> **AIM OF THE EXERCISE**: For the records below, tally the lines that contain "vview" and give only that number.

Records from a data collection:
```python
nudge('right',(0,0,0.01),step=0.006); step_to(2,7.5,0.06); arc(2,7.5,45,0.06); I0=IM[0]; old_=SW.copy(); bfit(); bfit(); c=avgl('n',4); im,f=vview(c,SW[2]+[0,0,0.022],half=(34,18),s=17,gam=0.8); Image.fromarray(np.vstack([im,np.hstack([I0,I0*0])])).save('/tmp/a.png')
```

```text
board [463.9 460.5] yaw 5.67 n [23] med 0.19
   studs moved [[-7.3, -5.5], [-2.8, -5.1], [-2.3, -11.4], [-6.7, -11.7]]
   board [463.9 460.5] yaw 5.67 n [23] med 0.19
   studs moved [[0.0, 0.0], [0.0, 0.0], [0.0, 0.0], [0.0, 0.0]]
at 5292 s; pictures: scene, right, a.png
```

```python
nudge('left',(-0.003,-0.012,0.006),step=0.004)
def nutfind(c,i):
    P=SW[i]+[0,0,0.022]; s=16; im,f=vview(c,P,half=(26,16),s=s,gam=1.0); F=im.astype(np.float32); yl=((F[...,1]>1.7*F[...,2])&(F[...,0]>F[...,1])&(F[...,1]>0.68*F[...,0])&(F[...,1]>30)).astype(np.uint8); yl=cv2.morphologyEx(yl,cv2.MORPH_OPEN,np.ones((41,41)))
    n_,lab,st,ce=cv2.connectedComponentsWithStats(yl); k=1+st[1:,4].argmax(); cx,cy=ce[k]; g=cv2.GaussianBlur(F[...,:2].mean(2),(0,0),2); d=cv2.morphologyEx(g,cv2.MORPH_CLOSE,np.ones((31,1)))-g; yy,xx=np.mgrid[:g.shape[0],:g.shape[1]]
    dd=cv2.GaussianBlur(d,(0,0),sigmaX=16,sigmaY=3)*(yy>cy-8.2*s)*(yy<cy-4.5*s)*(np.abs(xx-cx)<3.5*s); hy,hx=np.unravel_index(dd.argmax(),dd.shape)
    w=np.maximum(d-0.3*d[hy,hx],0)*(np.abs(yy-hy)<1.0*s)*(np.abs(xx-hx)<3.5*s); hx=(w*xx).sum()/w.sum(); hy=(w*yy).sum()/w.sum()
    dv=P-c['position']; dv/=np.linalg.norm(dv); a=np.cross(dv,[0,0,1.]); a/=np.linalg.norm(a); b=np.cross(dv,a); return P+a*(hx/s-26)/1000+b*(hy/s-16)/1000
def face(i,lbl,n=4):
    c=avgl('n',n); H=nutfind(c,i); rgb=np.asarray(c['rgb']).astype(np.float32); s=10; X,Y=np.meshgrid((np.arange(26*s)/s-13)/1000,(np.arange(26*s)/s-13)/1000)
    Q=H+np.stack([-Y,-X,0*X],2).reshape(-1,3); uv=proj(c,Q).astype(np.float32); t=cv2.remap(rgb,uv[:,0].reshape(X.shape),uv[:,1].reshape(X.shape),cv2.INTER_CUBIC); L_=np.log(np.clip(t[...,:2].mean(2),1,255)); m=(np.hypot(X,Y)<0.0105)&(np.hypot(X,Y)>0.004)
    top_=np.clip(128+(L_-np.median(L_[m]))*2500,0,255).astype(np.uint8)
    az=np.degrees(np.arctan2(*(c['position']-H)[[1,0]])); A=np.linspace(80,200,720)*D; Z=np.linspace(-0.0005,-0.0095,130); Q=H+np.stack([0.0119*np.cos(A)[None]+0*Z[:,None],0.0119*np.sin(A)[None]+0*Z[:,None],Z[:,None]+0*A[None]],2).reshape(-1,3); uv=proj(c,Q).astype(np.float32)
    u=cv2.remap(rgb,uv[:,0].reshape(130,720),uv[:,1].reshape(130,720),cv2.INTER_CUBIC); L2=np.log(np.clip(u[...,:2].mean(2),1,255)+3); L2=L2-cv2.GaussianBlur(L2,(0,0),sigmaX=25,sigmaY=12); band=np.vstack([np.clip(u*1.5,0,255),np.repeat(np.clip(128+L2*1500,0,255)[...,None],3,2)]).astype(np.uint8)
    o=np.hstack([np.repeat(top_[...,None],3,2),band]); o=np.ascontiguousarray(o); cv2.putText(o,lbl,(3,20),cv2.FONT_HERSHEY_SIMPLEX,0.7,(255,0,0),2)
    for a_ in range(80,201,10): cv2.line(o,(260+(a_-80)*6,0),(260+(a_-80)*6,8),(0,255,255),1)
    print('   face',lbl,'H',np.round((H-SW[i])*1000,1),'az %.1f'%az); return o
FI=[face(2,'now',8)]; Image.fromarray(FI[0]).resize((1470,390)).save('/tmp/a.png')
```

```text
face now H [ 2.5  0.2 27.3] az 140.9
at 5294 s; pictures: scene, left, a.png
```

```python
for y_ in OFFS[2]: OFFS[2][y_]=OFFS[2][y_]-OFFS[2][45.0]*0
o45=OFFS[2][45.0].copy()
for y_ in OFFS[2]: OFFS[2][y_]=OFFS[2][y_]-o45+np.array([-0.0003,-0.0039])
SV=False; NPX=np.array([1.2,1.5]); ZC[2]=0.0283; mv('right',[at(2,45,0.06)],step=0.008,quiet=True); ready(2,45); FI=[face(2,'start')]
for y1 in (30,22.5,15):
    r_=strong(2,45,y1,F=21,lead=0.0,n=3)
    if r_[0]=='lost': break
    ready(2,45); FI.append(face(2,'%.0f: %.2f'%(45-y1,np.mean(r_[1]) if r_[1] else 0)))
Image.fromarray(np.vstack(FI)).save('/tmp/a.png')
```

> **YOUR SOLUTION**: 2